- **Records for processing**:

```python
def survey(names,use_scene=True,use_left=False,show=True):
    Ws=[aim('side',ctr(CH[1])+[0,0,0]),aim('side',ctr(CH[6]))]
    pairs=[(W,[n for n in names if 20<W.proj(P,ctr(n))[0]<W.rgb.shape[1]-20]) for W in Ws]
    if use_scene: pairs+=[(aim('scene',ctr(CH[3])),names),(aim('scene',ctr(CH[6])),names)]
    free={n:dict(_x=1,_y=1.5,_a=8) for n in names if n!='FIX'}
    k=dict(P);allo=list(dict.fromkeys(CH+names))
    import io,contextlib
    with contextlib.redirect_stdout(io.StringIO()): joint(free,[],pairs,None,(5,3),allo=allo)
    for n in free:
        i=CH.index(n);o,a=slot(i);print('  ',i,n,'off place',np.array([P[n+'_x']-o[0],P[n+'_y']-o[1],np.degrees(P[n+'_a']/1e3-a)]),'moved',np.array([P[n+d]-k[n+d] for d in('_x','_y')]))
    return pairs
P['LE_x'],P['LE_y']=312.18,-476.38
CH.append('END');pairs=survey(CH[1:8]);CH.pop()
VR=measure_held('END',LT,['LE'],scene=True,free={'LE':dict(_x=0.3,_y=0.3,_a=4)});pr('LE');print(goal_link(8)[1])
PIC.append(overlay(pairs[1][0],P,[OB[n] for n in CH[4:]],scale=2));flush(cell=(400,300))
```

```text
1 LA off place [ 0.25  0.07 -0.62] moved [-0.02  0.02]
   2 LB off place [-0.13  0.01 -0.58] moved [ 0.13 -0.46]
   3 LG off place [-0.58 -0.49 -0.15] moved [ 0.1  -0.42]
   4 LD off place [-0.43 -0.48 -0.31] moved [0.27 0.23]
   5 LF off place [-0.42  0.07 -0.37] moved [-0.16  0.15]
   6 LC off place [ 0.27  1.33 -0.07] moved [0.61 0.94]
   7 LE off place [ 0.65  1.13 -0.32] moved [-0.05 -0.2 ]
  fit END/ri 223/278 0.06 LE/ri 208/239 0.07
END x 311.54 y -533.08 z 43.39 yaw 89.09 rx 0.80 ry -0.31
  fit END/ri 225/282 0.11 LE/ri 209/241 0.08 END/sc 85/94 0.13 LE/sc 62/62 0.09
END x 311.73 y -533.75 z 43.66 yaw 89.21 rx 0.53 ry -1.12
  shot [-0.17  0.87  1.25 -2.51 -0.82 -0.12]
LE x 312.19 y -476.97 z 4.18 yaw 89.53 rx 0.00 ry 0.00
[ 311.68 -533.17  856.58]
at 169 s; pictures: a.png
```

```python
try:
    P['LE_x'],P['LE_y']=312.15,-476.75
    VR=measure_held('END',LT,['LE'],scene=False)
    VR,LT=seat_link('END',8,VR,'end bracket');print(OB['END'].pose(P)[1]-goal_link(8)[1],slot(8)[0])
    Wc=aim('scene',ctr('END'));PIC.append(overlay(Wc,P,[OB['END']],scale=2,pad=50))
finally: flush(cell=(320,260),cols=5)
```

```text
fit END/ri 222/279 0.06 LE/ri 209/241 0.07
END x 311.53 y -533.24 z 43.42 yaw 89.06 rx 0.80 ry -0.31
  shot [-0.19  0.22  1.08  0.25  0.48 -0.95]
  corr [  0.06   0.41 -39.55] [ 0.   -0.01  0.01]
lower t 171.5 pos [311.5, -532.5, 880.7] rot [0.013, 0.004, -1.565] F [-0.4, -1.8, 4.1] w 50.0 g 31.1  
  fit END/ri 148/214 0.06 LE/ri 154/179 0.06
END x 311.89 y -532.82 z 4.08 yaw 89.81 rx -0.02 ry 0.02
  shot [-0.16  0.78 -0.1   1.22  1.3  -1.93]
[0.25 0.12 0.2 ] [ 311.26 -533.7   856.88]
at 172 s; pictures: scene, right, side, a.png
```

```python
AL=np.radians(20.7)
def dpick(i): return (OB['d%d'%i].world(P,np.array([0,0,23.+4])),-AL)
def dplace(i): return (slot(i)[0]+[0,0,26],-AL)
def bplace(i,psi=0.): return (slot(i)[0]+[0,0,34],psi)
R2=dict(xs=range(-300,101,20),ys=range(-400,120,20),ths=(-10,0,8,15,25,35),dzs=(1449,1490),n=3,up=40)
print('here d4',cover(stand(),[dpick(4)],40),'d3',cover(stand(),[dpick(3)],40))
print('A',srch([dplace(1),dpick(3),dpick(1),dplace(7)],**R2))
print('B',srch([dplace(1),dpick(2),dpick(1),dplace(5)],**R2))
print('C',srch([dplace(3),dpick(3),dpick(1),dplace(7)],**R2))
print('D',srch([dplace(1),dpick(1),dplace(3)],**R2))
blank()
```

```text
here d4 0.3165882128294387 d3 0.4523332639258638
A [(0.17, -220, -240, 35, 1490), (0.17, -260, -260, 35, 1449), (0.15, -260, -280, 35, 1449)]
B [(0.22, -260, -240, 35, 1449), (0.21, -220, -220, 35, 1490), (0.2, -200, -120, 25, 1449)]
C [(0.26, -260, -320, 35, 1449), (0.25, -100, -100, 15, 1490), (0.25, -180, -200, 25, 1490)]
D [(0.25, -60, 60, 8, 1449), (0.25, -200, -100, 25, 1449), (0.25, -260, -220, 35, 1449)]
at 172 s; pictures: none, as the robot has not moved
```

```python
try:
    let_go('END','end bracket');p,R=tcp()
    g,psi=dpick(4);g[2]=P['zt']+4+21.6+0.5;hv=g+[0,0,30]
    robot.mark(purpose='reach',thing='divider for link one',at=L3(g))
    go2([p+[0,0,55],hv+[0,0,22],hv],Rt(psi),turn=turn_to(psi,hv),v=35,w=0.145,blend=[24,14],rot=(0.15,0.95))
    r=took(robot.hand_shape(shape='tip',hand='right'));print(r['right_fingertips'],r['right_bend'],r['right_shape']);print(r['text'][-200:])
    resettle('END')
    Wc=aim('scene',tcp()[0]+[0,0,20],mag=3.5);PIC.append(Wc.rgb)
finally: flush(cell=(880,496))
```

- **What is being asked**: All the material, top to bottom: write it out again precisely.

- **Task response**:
```python
def survey(names,use_scene=True,use_left=False,show=True):
    Ws=[aim('side',ctr(CH[1])+[0,0,0]),aim('side',ctr(CH[6]))]
    pairs=[(W,[n for n in names if 20<W.proj(P,ctr(n))[0]<W.rgb.shape[1]-20]) for W in Ws]
    if use_scene: pairs+=[(aim('scene',ctr(CH[3])),names),(aim('scene',ctr(CH[6])),names)]
    free={n:dict(_x=1,_y=1.5,_a=8) for n in names if n!='FIX'}
    k=dict(P);allo=list(dict.fromkeys(CH+names))
    import io,contextlib
    with contextlib.redirect_stdout(io.StringIO()): joint(free,[],pairs,None,(5,3),allo=allo)
    for n in free:
        i=CH.index(n);o,a=slot(i);print('  ',i,n,'off place',np.array([P[n+'_x']-o[0],P[n+'_y']-o[1],np.degrees(P[n+'_a']/1e3-a)]),'moved',np.array([P[n+d]-k[n+d] for d in('_x','_y')]))
    return pairs
P['LE_x'],P['LE_y']=312.18,-476.38
CH.append('END');pairs=survey(CH[1:8]);CH.pop()
VR=measure_held('END',LT,['LE'],scene=True,free={'LE':dict(_x=0.3,_y=0.3,_a=4)});pr('LE');print(goal_link(8)[1])
PIC.append(overlay(pairs[1][0],P,[OB[n] for n in CH[4:]],scale=2));flush(cell=(400,300))
```

```text
1 LA off place [ 0.25  0.07 -0.62] moved [-0.02  0.02]
   2 LB off place [-0.13  0.01 -0.58] moved [ 0.13 -0.46]
   3 LG off place [-0.58 -0.49 -0.15] moved [ 0.1  -0.42]
   4 LD off place [-0.43 -0.48 -0.31] moved [0.27 0.23]
   5 LF off place [-0.42  0.07 -0.37] moved [-0.16  0.15]
   6 LC off place [ 0.27  1.33 -0.07] moved [0.61 0.94]
   7 LE off place [ 0.65  1.13 -0.32] moved [-0.05 -0.2 ]
  fit END/ri 223/278 0.06 LE/ri 208/239 0.07
END x 311.54 y -533.08 z 43.39 yaw 89.09 rx 0.80 ry -0.31
  fit END/ri 225/282 0.11 LE/ri 209/241 0.08 END/sc 85/94 0.13 LE/sc 62/62 0.09
END x 311.73 y -533.75 z 43.66 yaw 89.21 rx 0.53 ry -1.12
  shot [-0.17  0.87  1.25 -2.51 -0.82 -0.12]
LE x 312.19 y -476.97 z 4.18 yaw 89.53 rx 0.00 ry 0.00
[ 311.68 -533.17  856.58]
at 169 s; pictures: a.png
```

```python
try:
    P['LE_x'],P['LE_y']=312.15,-476.75
    VR=measure_held('END',LT,['LE'],scene=False)
    VR,LT=seat_link('END',8,VR,'end bracket');print(OB['END'].pose(P)[1]-goal_link(8)[1],slot(8)[0])
    Wc=aim('scene',ctr('END'));PIC.append(overlay(Wc,P,[OB['END']],scale=2,pad=50))
finally: flush(cell=(320,260),cols=5)
```

```text
fit END/ri 222/279 0.06 LE/ri 209/241 0.07
END x 311.53 y -533.24 z 43.42 yaw 89.06 rx 0.80 ry -0.31
  shot [-0.19  0.22  1.08  0.25  0.48 -0.95]
  corr [  0.06   0.41 -39.55] [ 0.   -0.01  0.01]
lower t 171.5 pos [311.5, -532.5, 880.7] rot [0.013, 0.004, -1.565] F [-0.4, -1.8, 4.1] w 50.0 g 31.1  
  fit END/ri 148/214 0.06 LE/ri 154/179 0.06
END x 311.89 y -532.82 z 4.08 yaw 89.81 rx -0.02 ry 0.02
  shot [-0.16  0.78 -0.1   1.22  1.3  -1.93]
[0.25 0.12 0.2 ] [ 311.26 -533.7   856.88]
at 172 s; pictures: scene, right, side, a.png
```

```python
AL=np.radians(20.7)
def dpick(i): return (OB['d%d'%i].world(P,np.array([0,0,23.+4])),-AL)
def dplace(i): return (slot(i)[0]+[0,0,26],-AL)
def bplace(i,psi=0.): return (slot(i)[0]+[0,0,34],psi)
R2=dict(xs=range(-300,101,20),ys=range(-400,120,20),ths=(-10,0,8,15,25,35),dzs=(1449,1490),n=3,up=40)
print('here d4',cover(stand(),[dpick(4)],40),'d3',cover(stand(),[dpick(3)],40))
print('A',srch([dplace(1),dpick(3),dpick(1),dplace(7)],**R2))
print('B',srch([dplace(1),dpick(2),dpick(1),dplace(5)],**R2))
print('C',srch([dplace(3),dpick(3),dpick(1),dplace(7)],**R2))
print('D',srch([dplace(1),dpick(1),dplace(3)],**R2))
blank()
```

```text
here d4 0.3165882128294387 d3 0.4523332639258638
A [(0.17, -220, -240, 35, 1490), (0.17, -260, -260, 35, 1449), (0.15, -260, -280, 35, 1449)]
B [(0.22, -260, -240, 35, 1449), (0.21, -220, -220, 35, 1490), (0.2, -200, -120, 25, 1449)]
C [(0.26, -260, -320, 35, 1449), (0.25, -100, -100, 15, 1490), (0.25, -180, -200, 25, 1490)]
D [(0.25, -60, 60, 8, 1449), (0.25, -200, -100, 25, 1449), (0.25, -260, -220, 35, 1449)]
at 172 s; pictures: none, as the robot has not moved
```

```python
try:
    let_go('END','end bracket');p,R=tcp()
    g,psi=dpick(4);g[2]=P['zt']+4+21.6+0.5;hv=g+[0,0,30]
    robot.mark(purpose='reach',thing='divider for link one',at=L3(g))
    go2([p+[0,0,55],hv+[0,0,22],hv],Rt(psi),turn=turn_to(psi,hv),v=35,w=0.145,blend=[24,14],rot=(0.15,0.95))
    r=took(robot.hand_shape(shape='tip',hand='right'));print(r['right_fingertips'],r['right_bend'],r['right_shape']);print(r['text'][-200:])
    resettle('END')
    Wc=aim('scene',tcp()[0]+[0,0,20],mag=3.5);PIC.append(Wc.rgb)
finally: flush(cell=(880,496))
```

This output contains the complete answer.